Frontalieri, i sindacati chiedono più certezze per i lavoratori
I rappresentanti dei frontalieri di Cgil, Cisl e Uil chiedono maggiori garanzie per i lavoratori che ogni giorno si recano oltre frontiera per lavorare

Sui frontalieri il panorama è ancora troppo incerto. Lo scrivono i coordinatori nazionali dei Frontalieri di CGIL CISL UIL, Giuseppe Augurusa, Luca Caretti e Pancrazio Raimondo.
A seguito dei dpcm dell’ 8 e 9 marzo che hanno disposto misure restrittive a contrasto dell’epidemia di Codiv 19, tra le altre, della mobilità personale, del successivo chiarimento del MAECI che ha confermato la possibilità di comprendere il lavoro frontaliero tra i comprovati motivi per gli spostamenti autorizzati all’interno della zona di contenimento rafforzato, da domenica l’intero territorio nazionale, osserviamo situazioni articolate e atteggiamenti differenti lungo i confini del Paese.
La gran parte dei lavoratori frontalieri da lunedì mattina ha potuto recarsi sul posto di lavoro in Svizzera, San Marino, Francia e Principato di Monaco, dove, in modo differenziato, sono stati segnalati solo problemi di congestione ad alcuni valichi e respingimenti tra chi si è presentato alle dogane privo del permesso di lavoro.
In particolare, è utile ricordare che la scelta della confederazione Elvetica di non porre alcun provvedimento restrittivo del flusso degli oltre 75.000 frontalieri, risponde anche ad una precisa esigenza di salvaguardia del sistema sanitario elvetico, retto sul lavoro dei nostri connazionali, oltreché sul sistema d’impresa.
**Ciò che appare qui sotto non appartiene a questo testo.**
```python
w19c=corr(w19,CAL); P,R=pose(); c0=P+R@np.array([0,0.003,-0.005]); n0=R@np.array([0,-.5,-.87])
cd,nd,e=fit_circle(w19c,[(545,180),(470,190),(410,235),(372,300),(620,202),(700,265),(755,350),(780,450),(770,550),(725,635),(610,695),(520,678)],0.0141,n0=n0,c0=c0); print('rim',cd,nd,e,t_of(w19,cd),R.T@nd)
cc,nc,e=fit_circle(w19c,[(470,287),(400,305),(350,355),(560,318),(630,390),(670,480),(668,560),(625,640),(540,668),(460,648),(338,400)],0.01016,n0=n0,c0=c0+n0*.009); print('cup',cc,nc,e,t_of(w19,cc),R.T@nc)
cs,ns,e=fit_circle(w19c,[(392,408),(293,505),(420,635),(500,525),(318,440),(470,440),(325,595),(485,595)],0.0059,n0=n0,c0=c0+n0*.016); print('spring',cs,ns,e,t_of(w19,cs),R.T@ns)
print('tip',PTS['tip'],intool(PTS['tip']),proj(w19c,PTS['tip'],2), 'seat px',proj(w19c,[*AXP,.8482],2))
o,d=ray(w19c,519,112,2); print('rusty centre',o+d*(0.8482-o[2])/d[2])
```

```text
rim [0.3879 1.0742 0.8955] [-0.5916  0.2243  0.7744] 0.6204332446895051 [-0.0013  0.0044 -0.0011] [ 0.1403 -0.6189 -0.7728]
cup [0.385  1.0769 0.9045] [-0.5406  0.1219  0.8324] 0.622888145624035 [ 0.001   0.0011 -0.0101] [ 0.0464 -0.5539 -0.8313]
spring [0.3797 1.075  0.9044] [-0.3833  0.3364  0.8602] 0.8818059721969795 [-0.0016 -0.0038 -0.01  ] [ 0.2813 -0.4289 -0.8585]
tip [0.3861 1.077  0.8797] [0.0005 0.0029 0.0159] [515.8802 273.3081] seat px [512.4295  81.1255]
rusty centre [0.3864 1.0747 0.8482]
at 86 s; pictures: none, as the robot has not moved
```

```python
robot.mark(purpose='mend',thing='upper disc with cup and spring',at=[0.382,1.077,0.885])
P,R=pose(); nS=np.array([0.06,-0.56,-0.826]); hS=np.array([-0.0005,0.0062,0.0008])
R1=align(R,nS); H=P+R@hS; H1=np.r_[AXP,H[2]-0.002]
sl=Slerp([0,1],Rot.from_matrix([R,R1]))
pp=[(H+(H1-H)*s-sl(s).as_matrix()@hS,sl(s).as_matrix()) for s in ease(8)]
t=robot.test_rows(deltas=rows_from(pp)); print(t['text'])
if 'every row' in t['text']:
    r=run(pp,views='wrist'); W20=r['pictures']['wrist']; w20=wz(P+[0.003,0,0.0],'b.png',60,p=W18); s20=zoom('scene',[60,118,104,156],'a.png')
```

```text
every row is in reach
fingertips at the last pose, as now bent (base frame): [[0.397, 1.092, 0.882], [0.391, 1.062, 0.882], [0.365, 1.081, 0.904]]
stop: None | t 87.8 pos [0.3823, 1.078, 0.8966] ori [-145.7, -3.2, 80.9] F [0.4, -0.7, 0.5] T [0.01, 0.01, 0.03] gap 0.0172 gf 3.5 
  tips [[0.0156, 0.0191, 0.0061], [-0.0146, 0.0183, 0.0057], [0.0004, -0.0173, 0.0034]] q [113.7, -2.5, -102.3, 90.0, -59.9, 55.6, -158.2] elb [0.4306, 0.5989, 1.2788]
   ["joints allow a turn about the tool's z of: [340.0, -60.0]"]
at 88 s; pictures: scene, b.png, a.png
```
A tal proposito le scriventi OO.SS. auspicano che i Governi di Bellinzona, Coira e Sion, intervengano anche attraverso provvedimenti volti ad incentivare l’uso del telelavoro, riducendo per questa via tanto i rischi connessi alla mobilità quanto gli impieghi arbitrari di formule organizzative incerte in un contesto a basse tutele del lavoro.
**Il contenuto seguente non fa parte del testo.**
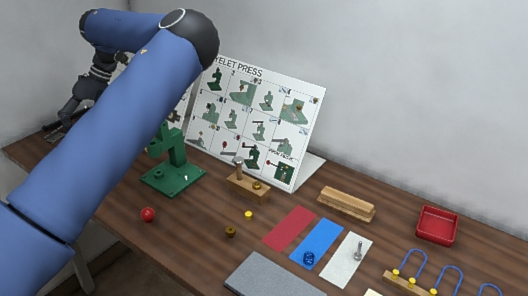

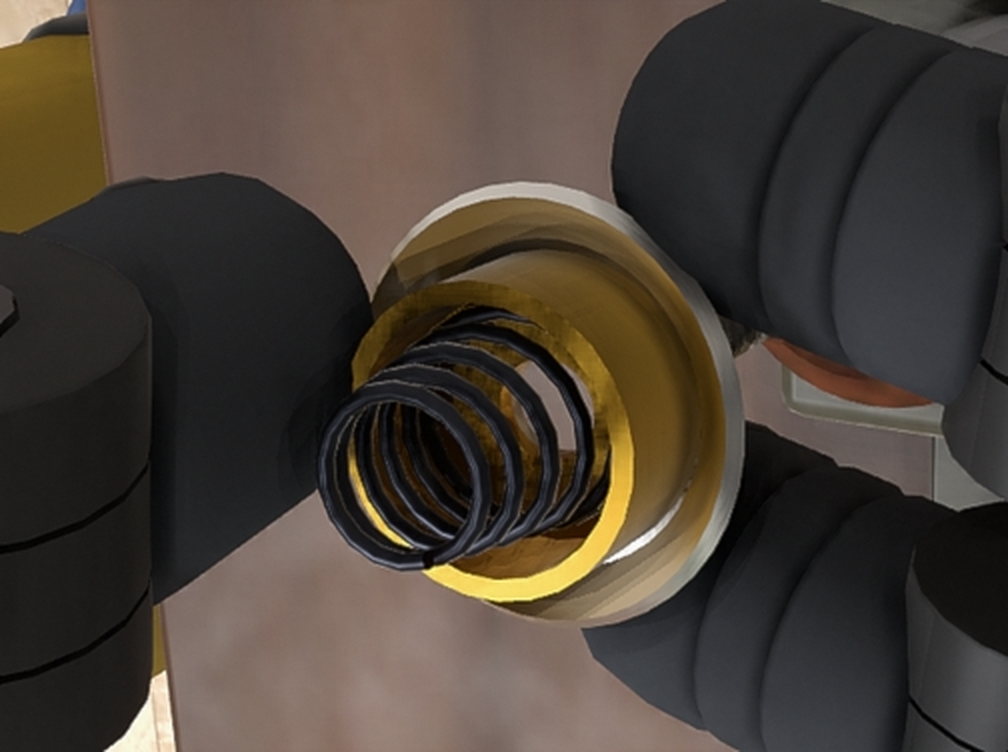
Le organizzazioni confederali dei frontalieri sottolineano inoltre come la particolare condizione di interconnessione tra Italia e Svizzera può altresì rappresentare un’occasione di riflessione per un approccio solidaristico tra le aree confinanti, nello specifico di Ticino e Lombardia e Piemonte, di fronte alle grandi difficoltà che il sistema sanitario delle regioni subalpine si troverà inevitabilmente ad affrontare di fronte al rischio pandemia.
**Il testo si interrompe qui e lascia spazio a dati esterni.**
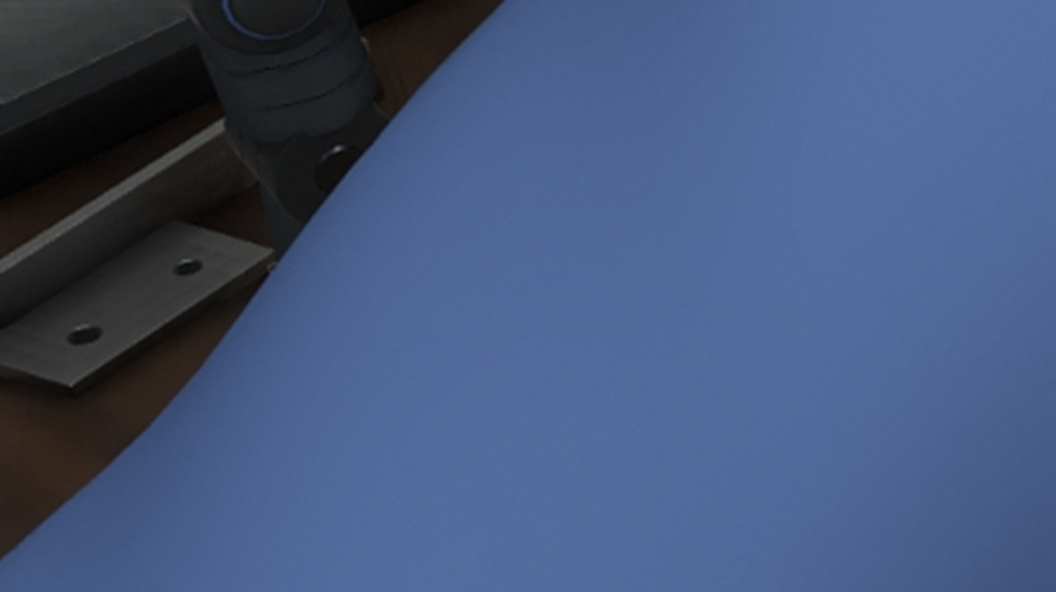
Vanno invece evidenziate preoccupazioni di segno contrario di fronte a quanto in queste ora accade sulle frontiere di Austria, Slovenia, Albania e Malta, in relazione alle decisioni unilaterali di limitare fortemente, quando non sospendere temporaneamente le previsioni del trattato di Schengen senza alcun preavviso, e con esso la circolazione dei lavoratori transfrontalieri.
Appare con tutta evidenza urgente che il Ministero degli Esteri si faccia immediatamente promotore di un’iniziativa volta a chiarire i termini e le modalità della sospensione o della limitazione della libera circolazione presso i Governi dei paesi confinanti, chiarendo limitazioni e prospettive anche alle migliaia di cittadini italiani transfrontalieri in queste aree.